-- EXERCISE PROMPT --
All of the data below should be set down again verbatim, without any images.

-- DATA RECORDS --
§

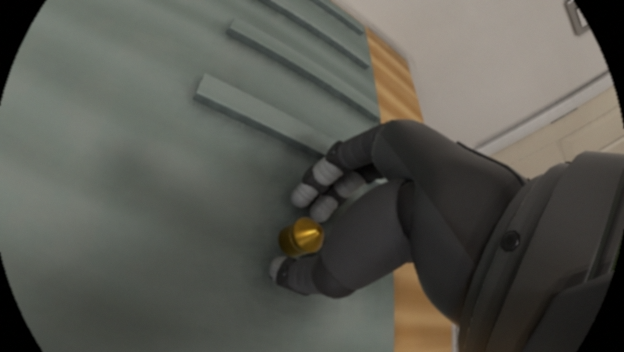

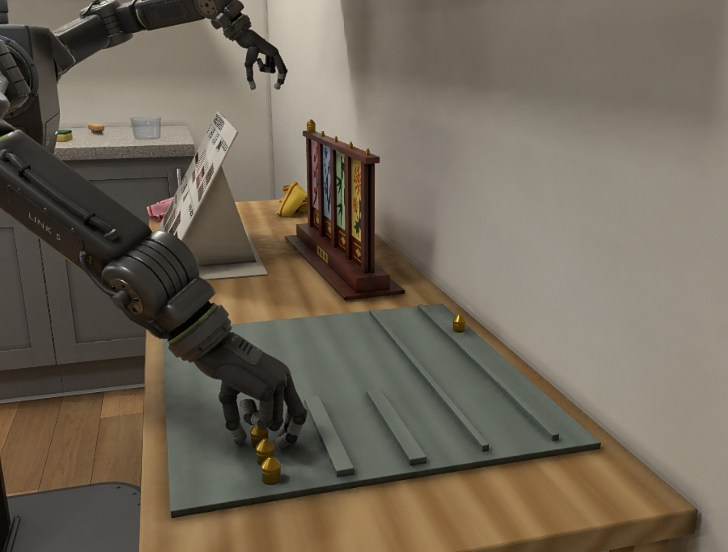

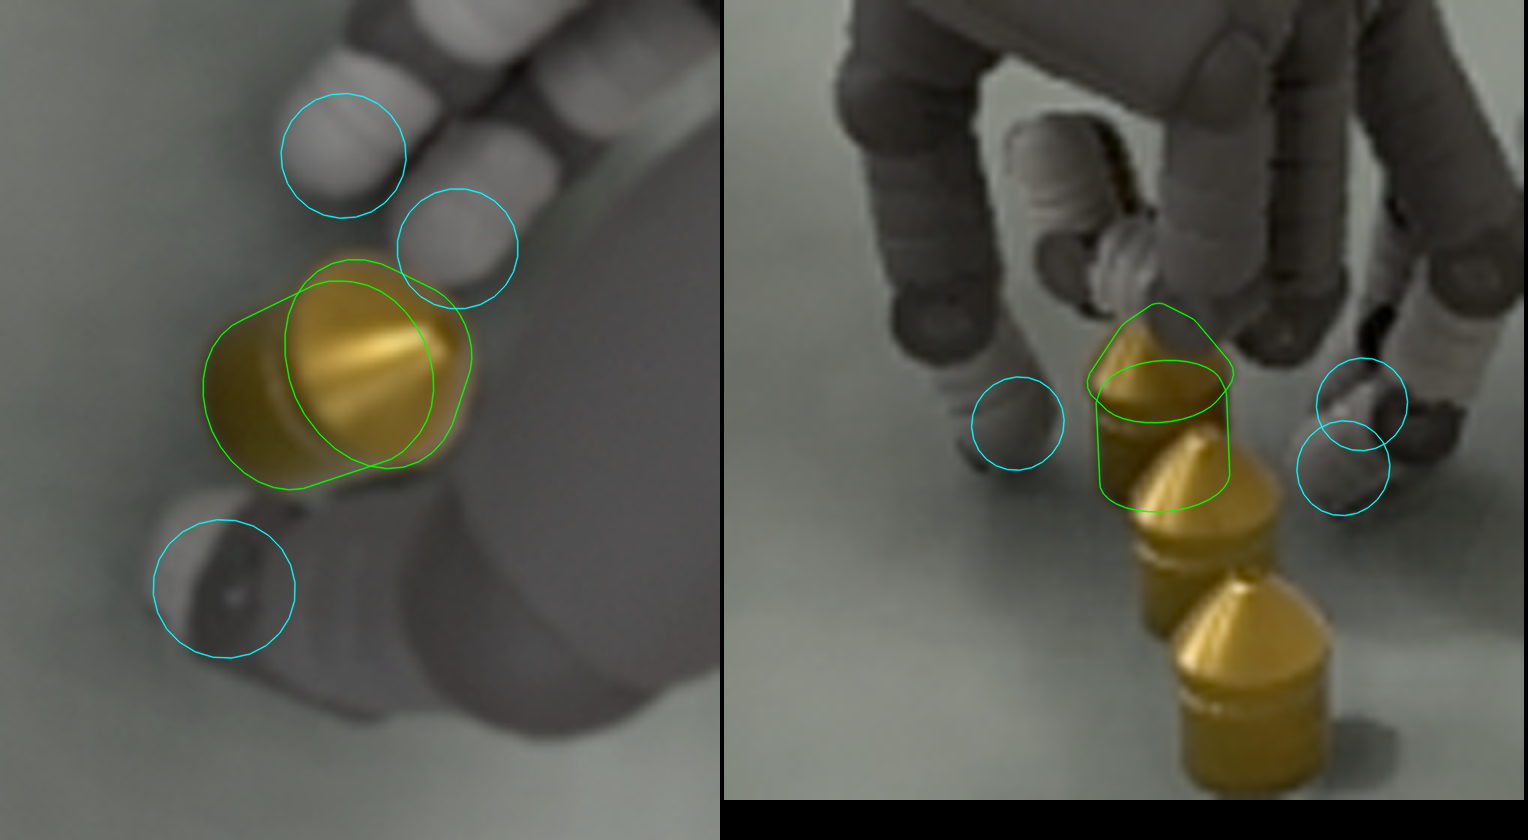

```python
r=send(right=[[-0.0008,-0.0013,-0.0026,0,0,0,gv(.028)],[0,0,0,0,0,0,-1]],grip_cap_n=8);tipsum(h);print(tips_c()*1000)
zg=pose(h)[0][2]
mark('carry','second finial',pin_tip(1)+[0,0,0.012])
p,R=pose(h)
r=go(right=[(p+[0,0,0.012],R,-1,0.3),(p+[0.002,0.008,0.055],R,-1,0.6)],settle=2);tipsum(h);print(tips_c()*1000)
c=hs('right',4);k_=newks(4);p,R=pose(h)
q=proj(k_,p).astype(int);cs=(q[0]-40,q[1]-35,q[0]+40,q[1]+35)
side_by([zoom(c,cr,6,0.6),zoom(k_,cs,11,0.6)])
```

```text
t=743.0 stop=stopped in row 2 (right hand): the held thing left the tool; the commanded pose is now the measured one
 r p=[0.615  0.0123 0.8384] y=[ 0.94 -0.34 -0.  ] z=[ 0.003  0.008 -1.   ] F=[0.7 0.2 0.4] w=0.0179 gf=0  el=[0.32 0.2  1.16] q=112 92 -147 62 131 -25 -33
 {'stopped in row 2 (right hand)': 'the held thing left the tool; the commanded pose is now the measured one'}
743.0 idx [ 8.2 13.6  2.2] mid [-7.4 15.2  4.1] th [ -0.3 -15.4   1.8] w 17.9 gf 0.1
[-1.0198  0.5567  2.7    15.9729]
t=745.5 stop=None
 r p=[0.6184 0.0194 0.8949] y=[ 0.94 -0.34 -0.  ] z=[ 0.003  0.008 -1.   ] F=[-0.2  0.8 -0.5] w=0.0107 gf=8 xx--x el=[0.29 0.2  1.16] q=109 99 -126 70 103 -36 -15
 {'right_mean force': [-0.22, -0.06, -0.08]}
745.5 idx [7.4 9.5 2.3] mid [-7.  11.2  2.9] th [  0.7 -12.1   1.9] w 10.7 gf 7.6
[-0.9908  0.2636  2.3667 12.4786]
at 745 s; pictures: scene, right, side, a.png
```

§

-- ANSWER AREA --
```python
r=send(right=[[-0.0008,-0.0013,-0.0026,0,0,0,gv(.028)],[0,0,0,0,0,0,-1]],grip_cap_n=8);tipsum(h);print(tips_c()*1000)
zg=pose(h)[0][2]
mark('carry','second finial',pin_tip(1)+[0,0,0.012])
p,R=pose(h)
r=go(right=[(p+[0,0,0.012],R,-1,0.3),(p+[0.002,0.008,0.055],R,-1,0.6)],settle=2);tipsum(h);print(tips_c()*1000)
c=hs('right',4);k_=newks(4);p,R=pose(h)
q=proj(k_,p).astype(int);cs=(q[0]-40,q[1]-35,q[0]+40,q[1]+35)
side_by([zoom(c,cr,6,0.6),zoom(k_,cs,11,0.6)])
```

```text
t=743.0 stop=stopped in row 2 (right hand): the held thing left the tool; the commanded pose is now the measured one
 r p=[0.615  0.0123 0.8384] y=[ 0.94 -0.34 -0.  ] z=[ 0.003  0.008 -1.   ] F=[0.7 0.2 0.4] w=0.0179 gf=0  el=[0.32 0.2  1.16] q=112 92 -147 62 131 -25 -33
 {'stopped in row 2 (right hand)': 'the held thing left the tool; the commanded pose is now the measured one'}
743.0 idx [ 8.2 13.6  2.2] mid [-7.4 15.2  4.1] th [ -0.3 -15.4   1.8] w 17.9 gf 0.1
[-1.0198  0.5567  2.7    15.9729]
t=745.5 stop=None
 r p=[0.6184 0.0194 0.8949] y=[ 0.94 -0.34 -0.  ] z=[ 0.003  0.008 -1.   ] F=[-0.2  0.8 -0.5] w=0.0107 gf=8 xx--x el=[0.29 0.2  1.16] q=109 99 -126 70 103 -36 -15
 {'right_mean force': [-0.22, -0.06, -0.08]}
745.5 idx [7.4 9.5 2.3] mid [-7.  11.2  2.9] th [  0.7 -12.1   1.9] w 10.7 gf 7.6
[-0.9908  0.2636  2.3667 12.4786]
at 745 s; pictures: scene, right, side, a.png
```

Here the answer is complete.